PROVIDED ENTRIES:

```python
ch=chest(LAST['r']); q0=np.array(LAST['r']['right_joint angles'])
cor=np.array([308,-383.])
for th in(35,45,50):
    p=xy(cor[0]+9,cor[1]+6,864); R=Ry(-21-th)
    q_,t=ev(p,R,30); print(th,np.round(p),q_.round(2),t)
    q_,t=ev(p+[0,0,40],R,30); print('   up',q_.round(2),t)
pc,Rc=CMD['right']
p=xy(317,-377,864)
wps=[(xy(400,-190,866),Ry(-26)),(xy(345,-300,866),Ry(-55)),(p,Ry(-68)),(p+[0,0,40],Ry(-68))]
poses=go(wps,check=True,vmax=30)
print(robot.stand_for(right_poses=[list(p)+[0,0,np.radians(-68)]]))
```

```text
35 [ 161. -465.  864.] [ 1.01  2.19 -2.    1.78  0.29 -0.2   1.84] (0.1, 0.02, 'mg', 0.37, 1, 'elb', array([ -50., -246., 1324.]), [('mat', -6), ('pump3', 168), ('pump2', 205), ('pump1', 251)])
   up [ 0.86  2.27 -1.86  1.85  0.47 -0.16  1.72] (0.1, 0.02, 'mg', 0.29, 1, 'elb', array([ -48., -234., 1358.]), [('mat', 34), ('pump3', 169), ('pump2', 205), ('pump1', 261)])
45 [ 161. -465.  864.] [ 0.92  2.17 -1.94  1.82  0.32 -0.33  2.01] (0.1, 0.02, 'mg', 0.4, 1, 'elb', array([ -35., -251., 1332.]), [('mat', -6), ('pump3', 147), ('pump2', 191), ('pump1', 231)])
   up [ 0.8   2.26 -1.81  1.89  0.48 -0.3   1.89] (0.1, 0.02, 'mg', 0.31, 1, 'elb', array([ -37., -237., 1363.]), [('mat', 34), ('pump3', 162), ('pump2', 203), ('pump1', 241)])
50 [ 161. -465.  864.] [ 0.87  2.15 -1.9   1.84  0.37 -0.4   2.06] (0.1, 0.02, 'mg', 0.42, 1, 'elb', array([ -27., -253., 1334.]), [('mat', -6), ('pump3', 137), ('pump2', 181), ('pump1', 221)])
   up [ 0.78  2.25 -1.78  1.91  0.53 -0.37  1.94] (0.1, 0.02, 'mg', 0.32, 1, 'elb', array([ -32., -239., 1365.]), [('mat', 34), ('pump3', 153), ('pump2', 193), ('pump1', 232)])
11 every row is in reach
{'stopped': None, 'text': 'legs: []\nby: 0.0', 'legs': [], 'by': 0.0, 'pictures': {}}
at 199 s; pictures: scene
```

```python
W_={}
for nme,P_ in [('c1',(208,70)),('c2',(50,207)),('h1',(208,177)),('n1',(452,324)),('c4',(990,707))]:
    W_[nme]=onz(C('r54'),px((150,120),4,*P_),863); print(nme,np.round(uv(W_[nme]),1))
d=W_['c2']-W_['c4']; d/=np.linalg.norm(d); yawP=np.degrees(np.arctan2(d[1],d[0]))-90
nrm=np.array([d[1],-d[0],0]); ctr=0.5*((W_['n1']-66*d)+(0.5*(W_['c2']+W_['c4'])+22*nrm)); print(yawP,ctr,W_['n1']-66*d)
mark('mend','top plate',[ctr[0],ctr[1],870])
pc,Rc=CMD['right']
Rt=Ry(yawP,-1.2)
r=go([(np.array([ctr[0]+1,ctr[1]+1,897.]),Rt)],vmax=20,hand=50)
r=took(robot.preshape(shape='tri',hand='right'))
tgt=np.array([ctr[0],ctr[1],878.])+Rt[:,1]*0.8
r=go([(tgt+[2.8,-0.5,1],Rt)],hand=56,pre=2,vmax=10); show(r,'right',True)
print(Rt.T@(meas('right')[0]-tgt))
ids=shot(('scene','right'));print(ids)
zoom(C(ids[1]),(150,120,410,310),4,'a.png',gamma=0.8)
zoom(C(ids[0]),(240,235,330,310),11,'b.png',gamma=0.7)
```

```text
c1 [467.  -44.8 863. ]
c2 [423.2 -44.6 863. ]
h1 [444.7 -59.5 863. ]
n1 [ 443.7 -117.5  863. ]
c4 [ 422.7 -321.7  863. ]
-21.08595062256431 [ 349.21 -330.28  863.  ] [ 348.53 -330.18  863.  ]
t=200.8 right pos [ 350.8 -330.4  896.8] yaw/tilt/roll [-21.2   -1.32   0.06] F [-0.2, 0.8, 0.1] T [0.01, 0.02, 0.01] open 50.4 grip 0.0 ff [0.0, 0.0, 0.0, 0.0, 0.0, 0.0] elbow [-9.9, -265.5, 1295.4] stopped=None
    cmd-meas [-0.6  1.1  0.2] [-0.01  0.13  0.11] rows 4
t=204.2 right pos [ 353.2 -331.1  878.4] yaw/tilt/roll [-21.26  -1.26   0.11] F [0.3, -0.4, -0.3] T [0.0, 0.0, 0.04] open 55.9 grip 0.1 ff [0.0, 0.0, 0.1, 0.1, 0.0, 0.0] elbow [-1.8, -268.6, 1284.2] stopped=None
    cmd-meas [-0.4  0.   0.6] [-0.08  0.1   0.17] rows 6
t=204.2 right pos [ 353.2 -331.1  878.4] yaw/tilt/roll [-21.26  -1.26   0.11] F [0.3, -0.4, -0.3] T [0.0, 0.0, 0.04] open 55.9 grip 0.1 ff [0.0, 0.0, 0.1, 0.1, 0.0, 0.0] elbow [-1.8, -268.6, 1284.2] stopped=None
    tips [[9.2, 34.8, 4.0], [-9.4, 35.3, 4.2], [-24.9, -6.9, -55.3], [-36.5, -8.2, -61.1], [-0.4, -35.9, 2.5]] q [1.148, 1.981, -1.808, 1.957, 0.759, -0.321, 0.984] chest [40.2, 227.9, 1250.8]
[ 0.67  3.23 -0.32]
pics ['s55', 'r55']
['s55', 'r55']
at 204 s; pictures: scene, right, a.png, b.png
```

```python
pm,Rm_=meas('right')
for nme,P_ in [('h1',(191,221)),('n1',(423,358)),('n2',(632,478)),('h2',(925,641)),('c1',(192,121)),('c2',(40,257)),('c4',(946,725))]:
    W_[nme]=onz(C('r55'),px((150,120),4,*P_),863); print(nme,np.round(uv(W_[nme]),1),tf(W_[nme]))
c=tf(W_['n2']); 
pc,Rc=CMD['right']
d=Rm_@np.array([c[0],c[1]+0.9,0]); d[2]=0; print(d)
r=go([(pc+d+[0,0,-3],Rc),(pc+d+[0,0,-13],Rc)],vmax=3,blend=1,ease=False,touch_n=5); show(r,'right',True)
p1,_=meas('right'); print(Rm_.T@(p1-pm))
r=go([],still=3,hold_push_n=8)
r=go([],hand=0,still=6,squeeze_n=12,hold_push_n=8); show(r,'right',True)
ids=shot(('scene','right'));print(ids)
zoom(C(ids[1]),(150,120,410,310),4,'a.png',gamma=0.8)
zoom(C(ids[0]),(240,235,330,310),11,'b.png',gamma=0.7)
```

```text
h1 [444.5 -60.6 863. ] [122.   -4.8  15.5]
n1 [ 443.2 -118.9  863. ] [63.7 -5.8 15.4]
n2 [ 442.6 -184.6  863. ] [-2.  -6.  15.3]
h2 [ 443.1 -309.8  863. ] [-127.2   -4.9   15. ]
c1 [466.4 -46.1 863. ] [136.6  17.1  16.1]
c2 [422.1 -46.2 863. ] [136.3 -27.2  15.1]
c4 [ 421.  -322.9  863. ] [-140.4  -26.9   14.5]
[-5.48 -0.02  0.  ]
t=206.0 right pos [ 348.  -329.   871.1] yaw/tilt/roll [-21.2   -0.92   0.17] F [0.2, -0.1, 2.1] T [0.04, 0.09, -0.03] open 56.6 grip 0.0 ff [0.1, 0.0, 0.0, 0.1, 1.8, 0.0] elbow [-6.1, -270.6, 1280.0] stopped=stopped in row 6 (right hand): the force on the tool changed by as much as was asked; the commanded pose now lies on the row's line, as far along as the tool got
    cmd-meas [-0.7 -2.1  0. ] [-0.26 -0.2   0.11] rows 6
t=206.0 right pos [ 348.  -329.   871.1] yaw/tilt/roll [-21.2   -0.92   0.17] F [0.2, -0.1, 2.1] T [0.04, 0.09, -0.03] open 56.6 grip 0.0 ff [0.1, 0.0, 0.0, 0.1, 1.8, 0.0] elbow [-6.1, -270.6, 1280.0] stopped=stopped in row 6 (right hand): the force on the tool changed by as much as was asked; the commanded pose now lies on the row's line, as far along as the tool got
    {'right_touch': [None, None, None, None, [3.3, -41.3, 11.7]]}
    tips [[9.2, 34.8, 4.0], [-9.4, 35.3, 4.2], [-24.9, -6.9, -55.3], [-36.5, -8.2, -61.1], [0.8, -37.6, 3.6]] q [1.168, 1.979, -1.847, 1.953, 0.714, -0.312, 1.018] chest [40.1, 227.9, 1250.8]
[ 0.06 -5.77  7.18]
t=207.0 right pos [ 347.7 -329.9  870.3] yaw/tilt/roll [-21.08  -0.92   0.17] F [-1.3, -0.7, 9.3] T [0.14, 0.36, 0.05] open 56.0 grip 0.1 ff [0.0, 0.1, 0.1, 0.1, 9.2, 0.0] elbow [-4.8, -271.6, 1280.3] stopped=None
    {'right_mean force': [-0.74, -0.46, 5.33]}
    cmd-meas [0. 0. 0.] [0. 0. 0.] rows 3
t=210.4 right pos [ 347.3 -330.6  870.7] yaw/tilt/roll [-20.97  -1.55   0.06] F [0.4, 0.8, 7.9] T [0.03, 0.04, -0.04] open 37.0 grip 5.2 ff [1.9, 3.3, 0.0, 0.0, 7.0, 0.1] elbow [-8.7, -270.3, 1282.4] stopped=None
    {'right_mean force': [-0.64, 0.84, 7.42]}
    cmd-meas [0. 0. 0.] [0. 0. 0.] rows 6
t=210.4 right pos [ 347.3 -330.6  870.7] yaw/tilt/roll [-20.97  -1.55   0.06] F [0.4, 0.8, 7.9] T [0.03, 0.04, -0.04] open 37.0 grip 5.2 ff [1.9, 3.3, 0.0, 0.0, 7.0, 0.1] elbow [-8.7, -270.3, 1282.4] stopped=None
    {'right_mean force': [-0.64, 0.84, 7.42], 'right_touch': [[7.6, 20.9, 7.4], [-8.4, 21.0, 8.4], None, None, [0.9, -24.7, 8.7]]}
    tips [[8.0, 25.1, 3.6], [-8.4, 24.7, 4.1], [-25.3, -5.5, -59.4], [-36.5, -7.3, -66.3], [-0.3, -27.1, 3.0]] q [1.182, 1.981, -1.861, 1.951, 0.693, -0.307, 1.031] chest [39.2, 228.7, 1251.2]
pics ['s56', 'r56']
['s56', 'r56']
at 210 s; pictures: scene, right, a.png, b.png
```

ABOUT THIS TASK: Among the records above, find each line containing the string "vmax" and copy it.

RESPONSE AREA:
poses=go(wps,check=True,vmax=30)
r=go([(np.array([ctr[0]+1,ctr[1]+1,897.]),Rt)],vmax=20,hand=50)
r=go([(tgt+[2.8,-0.5,1],Rt)],hand=56,pre=2,vmax=10); show(r,'right',True)
r=go([(pc+d+[0,0,-3],Rc),(pc+d+[0,0,-13],Rc)],vmax=3,blend=1,ease=False,touch_n=5); show(r,'right',True)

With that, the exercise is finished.